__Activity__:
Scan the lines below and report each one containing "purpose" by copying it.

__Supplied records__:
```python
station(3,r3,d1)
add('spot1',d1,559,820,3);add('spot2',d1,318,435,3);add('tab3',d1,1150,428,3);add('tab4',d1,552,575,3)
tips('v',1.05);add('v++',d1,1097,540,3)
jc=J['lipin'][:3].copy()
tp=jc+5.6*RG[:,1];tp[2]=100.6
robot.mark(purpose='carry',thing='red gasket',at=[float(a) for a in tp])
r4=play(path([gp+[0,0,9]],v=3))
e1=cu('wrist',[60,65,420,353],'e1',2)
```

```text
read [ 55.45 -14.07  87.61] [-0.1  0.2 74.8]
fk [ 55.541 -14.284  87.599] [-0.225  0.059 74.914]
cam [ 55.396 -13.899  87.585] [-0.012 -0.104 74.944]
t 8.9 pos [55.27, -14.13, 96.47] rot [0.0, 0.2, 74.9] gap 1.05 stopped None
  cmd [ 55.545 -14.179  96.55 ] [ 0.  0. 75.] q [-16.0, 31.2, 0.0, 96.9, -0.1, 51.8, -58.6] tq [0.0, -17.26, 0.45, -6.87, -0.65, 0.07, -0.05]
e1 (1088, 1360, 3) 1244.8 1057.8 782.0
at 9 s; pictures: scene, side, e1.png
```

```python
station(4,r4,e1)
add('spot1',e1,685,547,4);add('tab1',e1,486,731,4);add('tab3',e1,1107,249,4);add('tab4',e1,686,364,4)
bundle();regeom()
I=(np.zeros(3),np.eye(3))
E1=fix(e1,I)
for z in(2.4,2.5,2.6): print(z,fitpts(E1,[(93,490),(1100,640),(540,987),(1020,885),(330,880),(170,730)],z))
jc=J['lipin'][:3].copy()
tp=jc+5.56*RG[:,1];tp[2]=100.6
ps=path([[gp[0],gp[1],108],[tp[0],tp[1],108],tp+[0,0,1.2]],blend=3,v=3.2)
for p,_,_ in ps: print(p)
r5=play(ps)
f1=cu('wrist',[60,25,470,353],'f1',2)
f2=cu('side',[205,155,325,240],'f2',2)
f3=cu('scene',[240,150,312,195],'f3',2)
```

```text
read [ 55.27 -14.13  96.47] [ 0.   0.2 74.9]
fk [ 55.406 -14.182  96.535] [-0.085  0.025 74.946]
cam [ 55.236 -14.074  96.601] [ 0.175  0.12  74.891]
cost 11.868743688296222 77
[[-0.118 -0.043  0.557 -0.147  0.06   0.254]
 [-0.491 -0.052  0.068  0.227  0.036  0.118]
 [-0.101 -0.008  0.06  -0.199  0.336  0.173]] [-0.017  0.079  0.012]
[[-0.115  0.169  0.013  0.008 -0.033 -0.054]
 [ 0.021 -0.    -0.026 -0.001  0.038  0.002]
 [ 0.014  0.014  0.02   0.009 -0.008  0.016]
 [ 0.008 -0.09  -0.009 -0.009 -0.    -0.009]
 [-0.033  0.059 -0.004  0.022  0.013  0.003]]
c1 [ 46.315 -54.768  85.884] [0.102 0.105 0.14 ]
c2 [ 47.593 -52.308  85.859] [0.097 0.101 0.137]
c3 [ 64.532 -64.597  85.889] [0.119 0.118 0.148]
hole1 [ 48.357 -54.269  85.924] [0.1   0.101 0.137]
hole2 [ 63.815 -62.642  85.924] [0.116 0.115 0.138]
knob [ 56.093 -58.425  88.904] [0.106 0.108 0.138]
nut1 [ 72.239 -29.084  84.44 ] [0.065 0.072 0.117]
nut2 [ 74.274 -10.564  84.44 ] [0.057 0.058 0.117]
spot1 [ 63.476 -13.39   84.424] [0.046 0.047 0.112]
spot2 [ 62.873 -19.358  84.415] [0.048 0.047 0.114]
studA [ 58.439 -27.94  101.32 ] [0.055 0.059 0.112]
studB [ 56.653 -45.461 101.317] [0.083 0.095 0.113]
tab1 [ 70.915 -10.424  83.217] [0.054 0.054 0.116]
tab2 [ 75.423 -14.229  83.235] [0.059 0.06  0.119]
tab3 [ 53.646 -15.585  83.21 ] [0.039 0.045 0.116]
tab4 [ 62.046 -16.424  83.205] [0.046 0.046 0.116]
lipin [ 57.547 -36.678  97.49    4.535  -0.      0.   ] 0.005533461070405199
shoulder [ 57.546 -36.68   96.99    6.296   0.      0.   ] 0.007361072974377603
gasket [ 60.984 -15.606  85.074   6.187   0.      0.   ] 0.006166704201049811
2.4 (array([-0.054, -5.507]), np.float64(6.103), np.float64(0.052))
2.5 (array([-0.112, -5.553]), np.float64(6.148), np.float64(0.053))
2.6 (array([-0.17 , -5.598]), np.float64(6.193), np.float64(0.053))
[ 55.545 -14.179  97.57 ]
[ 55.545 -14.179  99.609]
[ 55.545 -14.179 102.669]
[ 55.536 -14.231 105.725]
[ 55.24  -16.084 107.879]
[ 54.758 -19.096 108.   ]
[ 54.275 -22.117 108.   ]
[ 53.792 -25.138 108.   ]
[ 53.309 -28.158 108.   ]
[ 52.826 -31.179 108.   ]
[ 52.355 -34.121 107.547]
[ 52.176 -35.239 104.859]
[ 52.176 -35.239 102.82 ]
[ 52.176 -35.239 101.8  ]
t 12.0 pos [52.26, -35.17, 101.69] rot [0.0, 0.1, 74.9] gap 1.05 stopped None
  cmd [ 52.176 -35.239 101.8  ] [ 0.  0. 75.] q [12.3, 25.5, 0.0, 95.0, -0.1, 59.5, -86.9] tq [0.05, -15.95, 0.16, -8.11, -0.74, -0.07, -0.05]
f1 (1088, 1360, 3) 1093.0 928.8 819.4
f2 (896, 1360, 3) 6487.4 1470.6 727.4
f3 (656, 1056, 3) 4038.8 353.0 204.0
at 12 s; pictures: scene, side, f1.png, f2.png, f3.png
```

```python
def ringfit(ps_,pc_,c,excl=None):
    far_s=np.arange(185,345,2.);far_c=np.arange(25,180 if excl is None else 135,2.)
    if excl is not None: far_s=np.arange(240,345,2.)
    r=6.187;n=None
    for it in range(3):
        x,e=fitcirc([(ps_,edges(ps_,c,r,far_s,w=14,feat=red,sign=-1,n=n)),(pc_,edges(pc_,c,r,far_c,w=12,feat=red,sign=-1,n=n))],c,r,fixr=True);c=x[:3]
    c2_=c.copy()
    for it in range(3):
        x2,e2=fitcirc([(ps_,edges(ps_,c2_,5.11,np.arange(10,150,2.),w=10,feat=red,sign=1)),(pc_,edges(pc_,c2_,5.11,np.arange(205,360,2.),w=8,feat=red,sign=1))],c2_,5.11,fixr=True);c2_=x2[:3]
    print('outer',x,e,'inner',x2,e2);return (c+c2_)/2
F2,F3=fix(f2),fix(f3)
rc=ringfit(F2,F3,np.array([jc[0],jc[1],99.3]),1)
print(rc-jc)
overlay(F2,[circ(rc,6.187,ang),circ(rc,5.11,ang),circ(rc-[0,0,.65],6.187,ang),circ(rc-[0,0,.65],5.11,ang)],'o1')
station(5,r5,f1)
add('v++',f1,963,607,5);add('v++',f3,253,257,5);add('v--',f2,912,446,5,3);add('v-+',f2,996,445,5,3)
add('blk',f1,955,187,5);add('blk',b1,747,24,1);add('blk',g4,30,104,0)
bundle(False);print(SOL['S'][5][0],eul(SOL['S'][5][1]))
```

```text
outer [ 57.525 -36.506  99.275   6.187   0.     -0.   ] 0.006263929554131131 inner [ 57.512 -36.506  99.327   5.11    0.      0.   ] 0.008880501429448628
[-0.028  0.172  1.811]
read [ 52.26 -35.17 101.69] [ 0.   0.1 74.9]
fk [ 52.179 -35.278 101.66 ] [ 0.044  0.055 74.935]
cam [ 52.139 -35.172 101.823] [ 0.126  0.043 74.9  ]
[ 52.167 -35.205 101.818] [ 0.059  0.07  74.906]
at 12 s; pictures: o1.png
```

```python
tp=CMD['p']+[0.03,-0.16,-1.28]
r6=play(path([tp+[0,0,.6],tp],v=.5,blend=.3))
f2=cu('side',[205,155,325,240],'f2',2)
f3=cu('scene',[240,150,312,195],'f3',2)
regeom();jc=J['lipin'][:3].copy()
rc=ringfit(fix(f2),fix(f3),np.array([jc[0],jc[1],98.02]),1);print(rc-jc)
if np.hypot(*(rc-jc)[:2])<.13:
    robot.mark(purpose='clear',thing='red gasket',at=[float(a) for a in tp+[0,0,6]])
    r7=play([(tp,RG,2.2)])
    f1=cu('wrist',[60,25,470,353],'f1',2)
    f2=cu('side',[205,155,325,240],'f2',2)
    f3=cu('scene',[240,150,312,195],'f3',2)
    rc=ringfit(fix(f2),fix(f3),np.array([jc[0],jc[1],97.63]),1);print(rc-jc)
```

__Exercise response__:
robot.mark(purpose='carry',thing='red gasket',at=[float(a) for a in tp])
    robot.mark(purpose='clear',thing='red gasket',at=[float(a) for a in tp+[0,0,6]])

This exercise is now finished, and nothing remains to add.